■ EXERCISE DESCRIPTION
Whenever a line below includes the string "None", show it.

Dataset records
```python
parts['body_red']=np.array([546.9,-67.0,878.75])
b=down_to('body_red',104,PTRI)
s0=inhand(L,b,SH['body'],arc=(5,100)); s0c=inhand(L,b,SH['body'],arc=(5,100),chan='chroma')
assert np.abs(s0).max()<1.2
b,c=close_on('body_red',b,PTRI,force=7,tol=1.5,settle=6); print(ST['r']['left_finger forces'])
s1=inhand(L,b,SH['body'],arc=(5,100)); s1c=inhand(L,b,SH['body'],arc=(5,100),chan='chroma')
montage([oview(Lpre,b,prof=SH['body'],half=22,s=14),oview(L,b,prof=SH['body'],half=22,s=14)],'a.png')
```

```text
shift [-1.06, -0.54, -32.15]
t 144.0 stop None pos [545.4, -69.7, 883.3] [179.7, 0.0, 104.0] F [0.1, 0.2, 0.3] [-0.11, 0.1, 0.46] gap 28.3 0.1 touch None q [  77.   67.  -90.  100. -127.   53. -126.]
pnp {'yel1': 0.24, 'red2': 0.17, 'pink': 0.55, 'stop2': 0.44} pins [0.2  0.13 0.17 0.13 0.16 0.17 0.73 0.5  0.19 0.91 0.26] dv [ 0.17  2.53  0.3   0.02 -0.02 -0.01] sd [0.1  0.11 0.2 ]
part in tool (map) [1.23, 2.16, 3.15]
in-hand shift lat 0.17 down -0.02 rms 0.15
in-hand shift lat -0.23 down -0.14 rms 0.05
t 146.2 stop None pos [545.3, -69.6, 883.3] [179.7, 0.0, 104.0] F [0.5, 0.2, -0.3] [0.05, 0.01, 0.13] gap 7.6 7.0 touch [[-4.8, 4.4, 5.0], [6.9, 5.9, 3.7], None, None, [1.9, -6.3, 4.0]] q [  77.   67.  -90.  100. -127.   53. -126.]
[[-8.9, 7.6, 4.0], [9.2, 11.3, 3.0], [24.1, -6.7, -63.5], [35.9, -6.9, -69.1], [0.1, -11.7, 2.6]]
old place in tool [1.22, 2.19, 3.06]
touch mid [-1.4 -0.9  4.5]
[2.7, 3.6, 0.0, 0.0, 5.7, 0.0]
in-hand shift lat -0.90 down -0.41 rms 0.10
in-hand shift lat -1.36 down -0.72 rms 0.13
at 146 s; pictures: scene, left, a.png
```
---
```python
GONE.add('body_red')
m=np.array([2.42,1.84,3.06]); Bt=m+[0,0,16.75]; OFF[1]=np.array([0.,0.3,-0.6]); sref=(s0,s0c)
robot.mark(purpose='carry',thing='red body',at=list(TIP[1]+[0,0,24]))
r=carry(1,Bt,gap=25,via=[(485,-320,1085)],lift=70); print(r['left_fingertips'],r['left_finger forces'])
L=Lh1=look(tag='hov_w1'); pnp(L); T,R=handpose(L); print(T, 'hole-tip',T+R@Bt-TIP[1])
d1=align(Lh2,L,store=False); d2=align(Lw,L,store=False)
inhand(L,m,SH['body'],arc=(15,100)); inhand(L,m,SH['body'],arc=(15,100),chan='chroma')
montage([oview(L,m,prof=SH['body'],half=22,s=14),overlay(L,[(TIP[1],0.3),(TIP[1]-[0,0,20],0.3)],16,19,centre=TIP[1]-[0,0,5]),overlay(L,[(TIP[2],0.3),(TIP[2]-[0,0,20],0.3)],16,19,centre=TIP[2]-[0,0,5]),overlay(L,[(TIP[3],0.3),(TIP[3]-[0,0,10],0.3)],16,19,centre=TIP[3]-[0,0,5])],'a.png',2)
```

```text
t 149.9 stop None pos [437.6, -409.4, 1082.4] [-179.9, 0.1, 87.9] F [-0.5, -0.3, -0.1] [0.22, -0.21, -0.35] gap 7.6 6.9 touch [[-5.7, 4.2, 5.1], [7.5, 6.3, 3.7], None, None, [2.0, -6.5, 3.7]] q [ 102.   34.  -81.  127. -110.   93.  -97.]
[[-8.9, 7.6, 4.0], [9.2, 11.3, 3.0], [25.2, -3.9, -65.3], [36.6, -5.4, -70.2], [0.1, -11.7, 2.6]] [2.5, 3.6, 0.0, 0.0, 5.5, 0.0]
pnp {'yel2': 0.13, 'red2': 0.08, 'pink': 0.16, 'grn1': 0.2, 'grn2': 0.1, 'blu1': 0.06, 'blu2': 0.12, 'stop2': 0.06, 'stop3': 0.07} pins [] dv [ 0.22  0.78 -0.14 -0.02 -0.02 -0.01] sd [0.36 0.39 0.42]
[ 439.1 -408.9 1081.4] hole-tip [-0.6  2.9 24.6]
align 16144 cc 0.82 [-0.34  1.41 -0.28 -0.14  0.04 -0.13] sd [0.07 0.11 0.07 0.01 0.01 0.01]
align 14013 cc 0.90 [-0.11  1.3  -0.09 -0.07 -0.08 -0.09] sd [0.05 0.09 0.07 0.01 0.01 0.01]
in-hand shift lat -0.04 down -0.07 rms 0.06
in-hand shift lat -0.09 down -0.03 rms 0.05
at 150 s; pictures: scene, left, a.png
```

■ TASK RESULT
t 144.0 stop None pos [545.4, -69.7, 883.3] [179.7, 0.0, 104.0] F [0.1, 0.2, 0.3] [-0.11, 0.1, 0.46] gap 28.3 0.1 touch None q [  77.   67.  -90.  100. -127.   53. -126.]
t 146.2 stop None pos [545.3, -69.6, 883.3] [179.7, 0.0, 104.0] F [0.5, 0.2, -0.3] [0.05, 0.01, 0.13] gap 7.6 7.0 touch [[-4.8, 4.4, 5.0], [6.9, 5.9, 3.7], None, None, [1.9, -6.3, 4.0]] q [  77.   67.  -90.  100. -127.   53. -126.]
t 149.9 stop None pos [437.6, -409.4, 1082.4] [-179.9, 0.1, 87.9] F [-0.5, -0.3, -0.1] [0.22, -0.21, -0.35] gap 7.6 6.9 touch [[-5.7, 4.2, 5.1], [7.5, 6.3, 3.7], None, None, [2.0, -6.5, 3.7]] q [ 102.   34.  -81.  127. -110.   93.  -97.]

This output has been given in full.